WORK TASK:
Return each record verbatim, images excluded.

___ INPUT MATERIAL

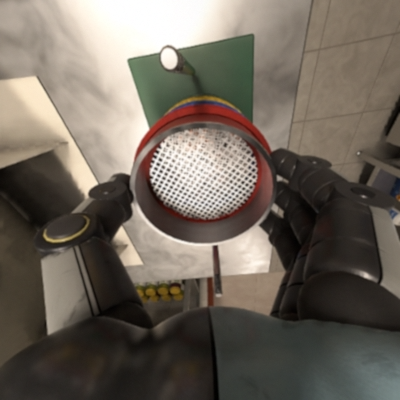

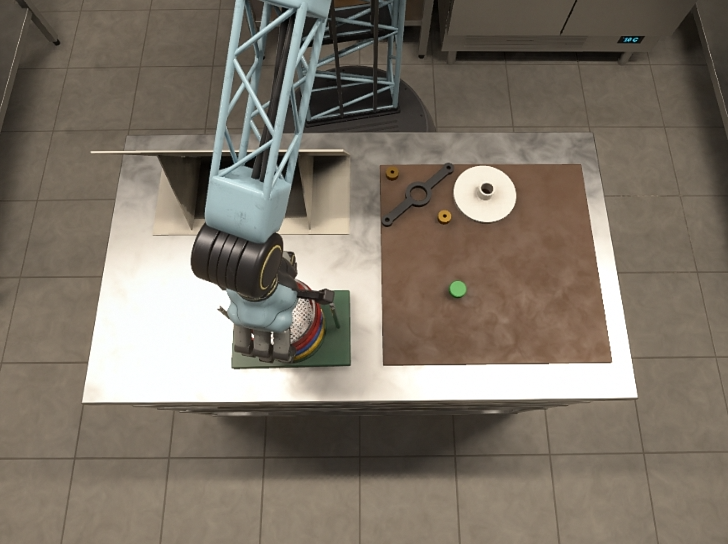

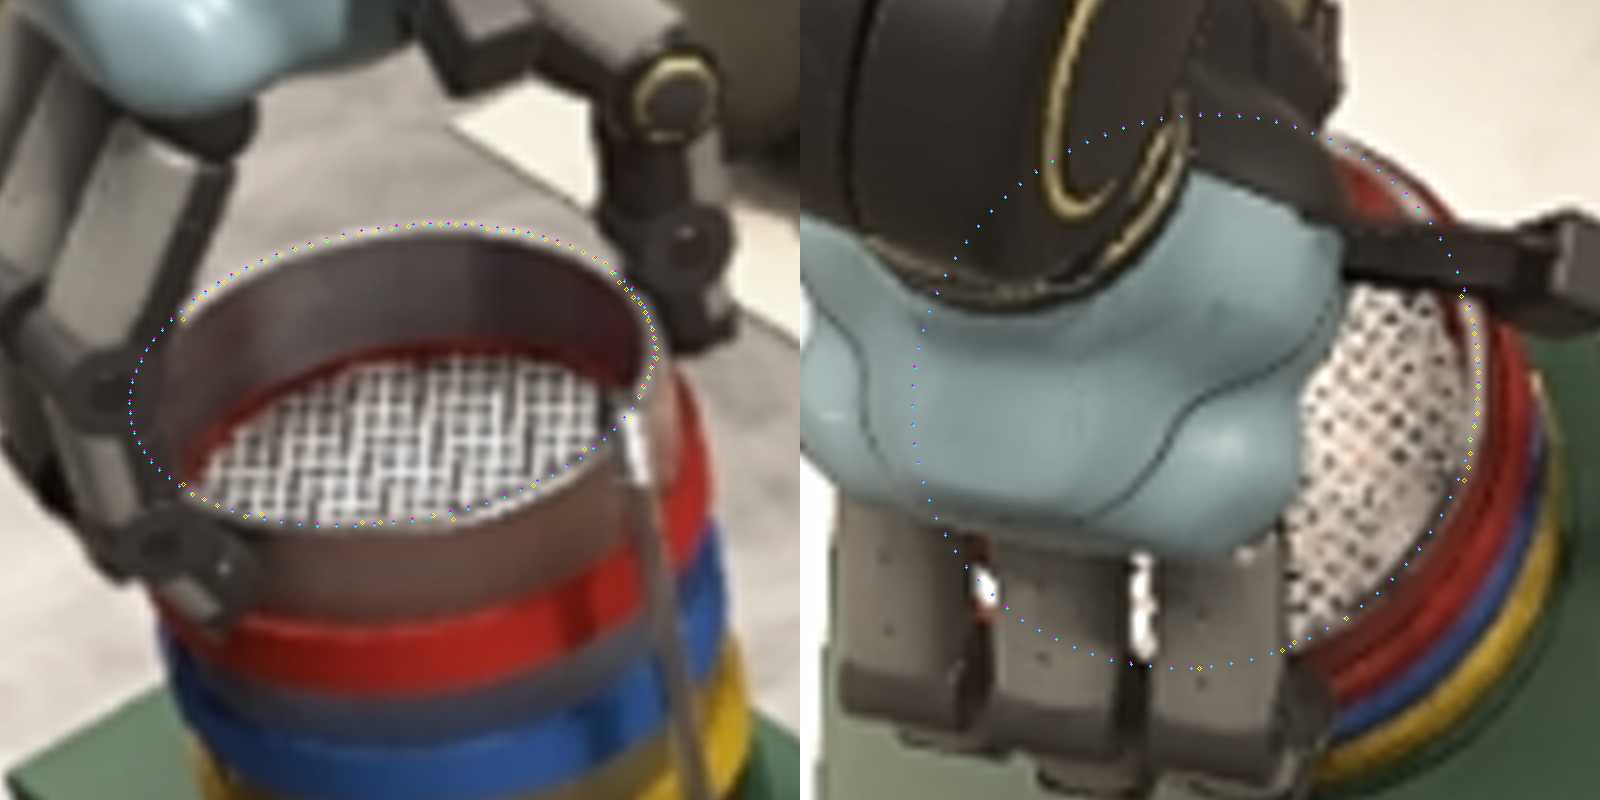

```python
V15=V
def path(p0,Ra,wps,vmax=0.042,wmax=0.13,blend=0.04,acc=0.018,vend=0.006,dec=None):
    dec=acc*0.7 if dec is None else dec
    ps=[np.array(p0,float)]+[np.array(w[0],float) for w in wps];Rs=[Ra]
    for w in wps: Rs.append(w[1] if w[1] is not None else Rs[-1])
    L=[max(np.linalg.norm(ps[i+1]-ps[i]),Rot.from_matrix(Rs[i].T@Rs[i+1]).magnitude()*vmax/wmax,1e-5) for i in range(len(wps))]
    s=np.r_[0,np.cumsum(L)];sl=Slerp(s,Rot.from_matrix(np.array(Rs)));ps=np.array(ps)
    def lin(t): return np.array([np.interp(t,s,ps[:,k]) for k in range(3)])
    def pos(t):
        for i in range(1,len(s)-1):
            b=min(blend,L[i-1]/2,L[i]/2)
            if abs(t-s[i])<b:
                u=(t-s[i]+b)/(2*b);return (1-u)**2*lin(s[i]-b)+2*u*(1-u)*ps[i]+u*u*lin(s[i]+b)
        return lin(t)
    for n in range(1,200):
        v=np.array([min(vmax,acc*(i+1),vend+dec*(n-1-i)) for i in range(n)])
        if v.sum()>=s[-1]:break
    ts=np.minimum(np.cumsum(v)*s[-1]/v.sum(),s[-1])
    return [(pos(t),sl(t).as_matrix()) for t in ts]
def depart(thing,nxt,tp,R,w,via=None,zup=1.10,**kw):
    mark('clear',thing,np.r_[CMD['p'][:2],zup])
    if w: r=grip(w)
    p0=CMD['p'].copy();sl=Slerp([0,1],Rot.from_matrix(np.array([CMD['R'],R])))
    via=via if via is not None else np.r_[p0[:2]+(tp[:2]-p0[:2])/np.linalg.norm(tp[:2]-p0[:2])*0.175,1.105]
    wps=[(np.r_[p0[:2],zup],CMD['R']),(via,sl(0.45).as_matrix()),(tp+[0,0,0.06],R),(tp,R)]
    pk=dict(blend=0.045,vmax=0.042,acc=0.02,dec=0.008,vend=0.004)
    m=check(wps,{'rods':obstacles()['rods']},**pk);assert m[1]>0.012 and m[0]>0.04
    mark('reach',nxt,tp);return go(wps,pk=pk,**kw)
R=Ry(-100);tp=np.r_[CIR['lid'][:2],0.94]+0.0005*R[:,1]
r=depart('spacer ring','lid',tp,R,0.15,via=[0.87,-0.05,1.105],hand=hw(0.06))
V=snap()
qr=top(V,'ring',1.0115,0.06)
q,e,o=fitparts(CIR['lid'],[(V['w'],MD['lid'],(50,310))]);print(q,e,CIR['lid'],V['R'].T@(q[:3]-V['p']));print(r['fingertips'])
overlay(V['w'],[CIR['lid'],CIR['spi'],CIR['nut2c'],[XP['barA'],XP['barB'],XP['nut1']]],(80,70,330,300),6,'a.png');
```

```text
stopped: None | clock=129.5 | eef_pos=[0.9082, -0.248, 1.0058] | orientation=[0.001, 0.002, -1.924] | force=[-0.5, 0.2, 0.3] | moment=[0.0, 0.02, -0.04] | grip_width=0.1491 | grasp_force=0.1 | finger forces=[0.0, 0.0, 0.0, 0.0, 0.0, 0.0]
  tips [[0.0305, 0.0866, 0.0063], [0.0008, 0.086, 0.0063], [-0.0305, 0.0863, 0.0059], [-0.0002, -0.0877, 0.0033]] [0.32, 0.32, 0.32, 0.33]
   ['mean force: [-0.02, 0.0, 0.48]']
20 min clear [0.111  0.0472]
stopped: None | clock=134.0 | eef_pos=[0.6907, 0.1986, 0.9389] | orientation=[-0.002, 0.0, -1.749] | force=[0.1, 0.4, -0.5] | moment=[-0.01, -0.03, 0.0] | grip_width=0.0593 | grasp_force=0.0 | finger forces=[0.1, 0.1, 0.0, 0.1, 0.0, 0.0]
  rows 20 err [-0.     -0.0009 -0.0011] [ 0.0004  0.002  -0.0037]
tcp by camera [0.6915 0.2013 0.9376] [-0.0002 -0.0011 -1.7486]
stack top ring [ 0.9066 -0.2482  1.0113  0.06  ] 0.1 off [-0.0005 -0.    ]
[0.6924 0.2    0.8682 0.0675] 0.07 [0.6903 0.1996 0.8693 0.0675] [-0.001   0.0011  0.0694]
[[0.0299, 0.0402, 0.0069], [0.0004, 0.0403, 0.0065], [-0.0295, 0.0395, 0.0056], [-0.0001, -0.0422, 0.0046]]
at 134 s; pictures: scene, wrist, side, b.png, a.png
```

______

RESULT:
```python
V15=V
def path(p0,Ra,wps,vmax=0.042,wmax=0.13,blend=0.04,acc=0.018,vend=0.006,dec=None):
    dec=acc*0.7 if dec is None else dec
    ps=[np.array(p0,float)]+[np.array(w[0],float) for w in wps];Rs=[Ra]
    for w in wps: Rs.append(w[1] if w[1] is not None else Rs[-1])
    L=[max(np.linalg.norm(ps[i+1]-ps[i]),Rot.from_matrix(Rs[i].T@Rs[i+1]).magnitude()*vmax/wmax,1e-5) for i in range(len(wps))]
    s=np.r_[0,np.cumsum(L)];sl=Slerp(s,Rot.from_matrix(np.array(Rs)));ps=np.array(ps)
    def lin(t): return np.array([np.interp(t,s,ps[:,k]) for k in range(3)])
    def pos(t):
        for i in range(1,len(s)-1):
            b=min(blend,L[i-1]/2,L[i]/2)
            if abs(t-s[i])<b:
                u=(t-s[i]+b)/(2*b);return (1-u)**2*lin(s[i]-b)+2*u*(1-u)*ps[i]+u*u*lin(s[i]+b)
        return lin(t)
    for n in range(1,200):
        v=np.array([min(vmax,acc*(i+1),vend+dec*(n-1-i)) for i in range(n)])
        if v.sum()>=s[-1]:break
    ts=np.minimum(np.cumsum(v)*s[-1]/v.sum(),s[-1])
    return [(pos(t),sl(t).as_matrix()) for t in ts]
def depart(thing,nxt,tp,R,w,via=None,zup=1.10,**kw):
    mark('clear',thing,np.r_[CMD['p'][:2],zup])
    if w: r=grip(w)
    p0=CMD['p'].copy();sl=Slerp([0,1],Rot.from_matrix(np.array([CMD['R'],R])))
    via=via if via is not None else np.r_[p0[:2]+(tp[:2]-p0[:2])/np.linalg.norm(tp[:2]-p0[:2])*0.175,1.105]
    wps=[(np.r_[p0[:2],zup],CMD['R']),(via,sl(0.45).as_matrix()),(tp+[0,0,0.06],R),(tp,R)]
    pk=dict(blend=0.045,vmax=0.042,acc=0.02,dec=0.008,vend=0.004)
    m=check(wps,{'rods':obstacles()['rods']},**pk);assert m[1]>0.012 and m[0]>0.04
    mark('reach',nxt,tp);return go(wps,pk=pk,**kw)
R=Ry(-100);tp=np.r_[CIR['lid'][:2],0.94]+0.0005*R[:,1]
r=depart('spacer ring','lid',tp,R,0.15,via=[0.87,-0.05,1.105],hand=hw(0.06))
V=snap()
qr=top(V,'ring',1.0115,0.06)
q,e,o=fitparts(CIR['lid'],[(V['w'],MD['lid'],(50,310))]);print(q,e,CIR['lid'],V['R'].T@(q[:3]-V['p']));print(r['fingertips'])
overlay(V['w'],[CIR['lid'],CIR['spi'],CIR['nut2c'],[XP['barA'],XP['barB'],XP['nut1']]],(80,70,330,300),6,'a.png');
```

```text
stopped: None | clock=129.5 | eef_pos=[0.9082, -0.248, 1.0058] | orientation=[0.001, 0.002, -1.924] | force=[-0.5, 0.2, 0.3] | moment=[0.0, 0.02, -0.04] | grip_width=0.1491 | grasp_force=0.1 | finger forces=[0.0, 0.0, 0.0, 0.0, 0.0, 0.0]
  tips [[0.0305, 0.0866, 0.0063], [0.0008, 0.086, 0.0063], [-0.0305, 0.0863, 0.0059], [-0.0002, -0.0877, 0.0033]] [0.32, 0.32, 0.32, 0.33]
   ['mean force: [-0.02, 0.0, 0.48]']
20 min clear [0.111  0.0472]
stopped: None | clock=134.0 | eef_pos=[0.6907, 0.1986, 0.9389] | orientation=[-0.002, 0.0, -1.749] | force=[0.1, 0.4, -0.5] | moment=[-0.01, -0.03, 0.0] | grip_width=0.0593 | grasp_force=0.0 | finger forces=[0.1, 0.1, 0.0, 0.1, 0.0, 0.0]
  rows 20 err [-0.     -0.0009 -0.0011] [ 0.0004  0.002  -0.0037]
tcp by camera [0.6915 0.2013 0.9376] [-0.0002 -0.0011 -1.7486]
stack top ring [ 0.9066 -0.2482  1.0113  0.06  ] 0.1 off [-0.0005 -0.    ]
[0.6924 0.2    0.8682 0.0675] 0.07 [0.6903 0.1996 0.8693 0.0675] [-0.001   0.0011  0.0694]
[[0.0299, 0.0402, 0.0069], [0.0004, 0.0403, 0.0065], [-0.0295, 0.0395, 0.0056], [-0.0001, -0.0422, 0.0046]]
at 134 s; pictures: scene, wrist, side, b.png, a.png
```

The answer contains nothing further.